After collection of the third basal sample, slices were superfused with buffer in the absence and presence of mecamylamine (MEC; 1 nM-10 μM; between-groups factor) for 30 min before the addition of nicotine (1 – 300 μM; within subjects factor) to the buffer, and superfusion continued for an additional 30 min. Control is the concentration-response for nicotine in the absence of mecamylamine, and the nicotine concentration response was determined contemporaneously for each concentration of mecamylamine. Concentration-response curves were generated using nonlinear regression. Curves illustrated for the 0.1 and 1 μM mecamylamine are superimposed. Data are presented as mean ± S.E.M. total [³H]NE overflow during the 30-min exposure to nicotine in the absence or presence of mecamylamine; n = 4-5 rats/mecamylamine concentration; control, n = 16 rats.
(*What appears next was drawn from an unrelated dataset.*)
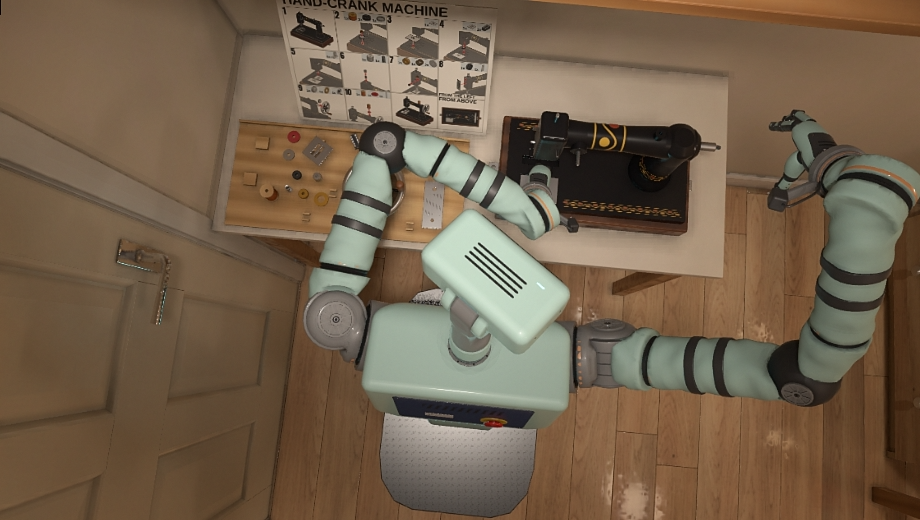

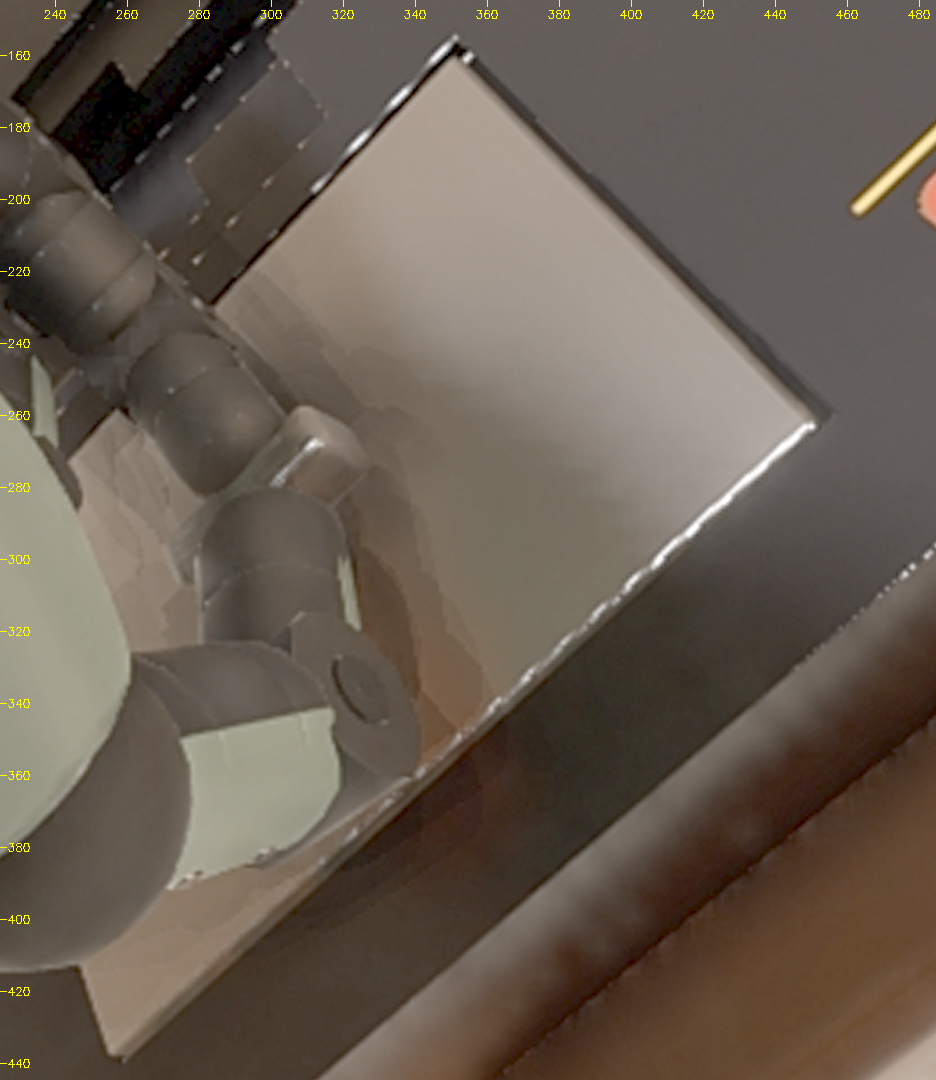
Fig. 7. Schild analysis for bPiDDB inhibition of nicotine-evoked [³H]NE overflow from superfused rat hippocampal slices

After collection of the third basal sample, slices were superfused with buffer in the absence and presence of bPiDDB (0.01-1.0 μM; between-groups factor) for 30 min before the addition of nicotine (1 – 300 μM; within subjects factor) to the buffer, and superfusion continued for an additional 30 min. Control is the concentration-response for nicotine in the absence of bPiDDB, and the nicotine concentration response was determined contemporaneously for each concentration of bPiDDB. Concentration-response curves were generated using nonlinear regression. Data are presented as mean ± S.E.M. total [³H]NE overflow during the 30-min exposure to nicotine in the absence or presence of mecamylamine; n = 5-7 rats/bPiDDB concentration; control, n = 12 rats. Inset shows the Schild regression in which the log of dr – 1 was plotted as a function of log of bPiDDB concentration and data were fit by linear regression.